A categorical variable has a fixed set of possible values that are already present in the input data. An example of such a variable is T-shirt size, which consists of the following categories: 'XS, S, M, L, XL'. Categorical variables prevent random values (for instance, 'XM, A, B') from appearing in your synthetic dataset.

The Rare category protection settings appear below the Encoding type section when selecting this type. These settings help with protecting rare categories. Such categories may cause re-identification of outliers among your data subjects if they’re present in the resulting synthetic data.

There are two rare category protection methods available with which you can mask these categories:

Constant

Replaces rare categories with the value _RARE_.

Sample

Replaces the rare categories with the categories that will appear in the synthetic version
of this column.

Select the method that’s best suited for your use case.

For categorical columns in linked tables, there’s also the Consistency correction setting. Activating consistency correction lets you bias this column towards having less diversity in your data subjects' sequences.

consistency correction

It helps the model remember all the previously generated values of a categorical column, so it can learn whether it needs to boost the probability of a particular category given that it has already been generated for a given subject.

To clarify how this works, let’s consider synthesizing a dataset containing customers' grocery purchases in a supermarket over time. Supermarkets carry about 40.000 items on average, whereas customers tend to consistently buy more or less the same products each time they visit.

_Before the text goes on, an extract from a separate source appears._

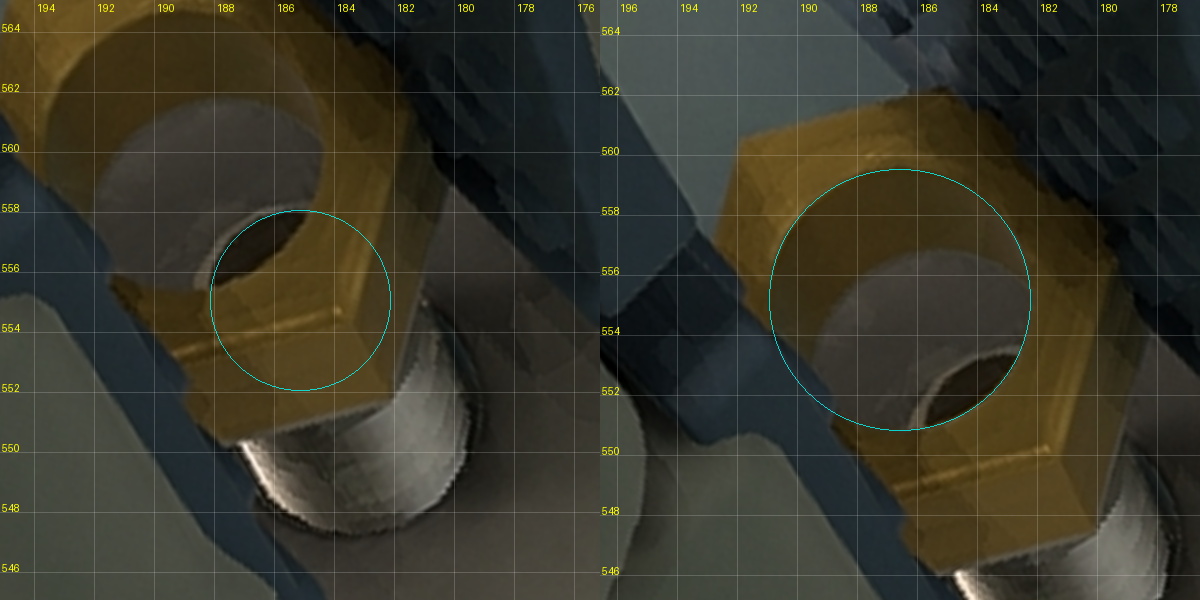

When synthesizing the dataset without consistency correction, the number of unique products per customer may become too large. The model will assign a small probability to each of the 40.000 products, summing up to an exaggerated probability of buying some new items.

By activating consistency correction, you’re shifting the model’s predictions in favor of items that previously appeared in that customer’s sequence—as a result, reducing the probability of new items being purchased every visit.

Consistency correction helps with high cardinality columns. In this dataset, this would be the column with purchased items. The total number of unique items in this column would probably come close to the variety carried by the supermarket. However, consistency correction can already be helpful even if a column’s cardinality is only 50 - 100, for as long as the column should have a high consistency over time.

Enabling consistency correction increases memory and computational requirements. We recommend turning it on only when there’s a real need for it.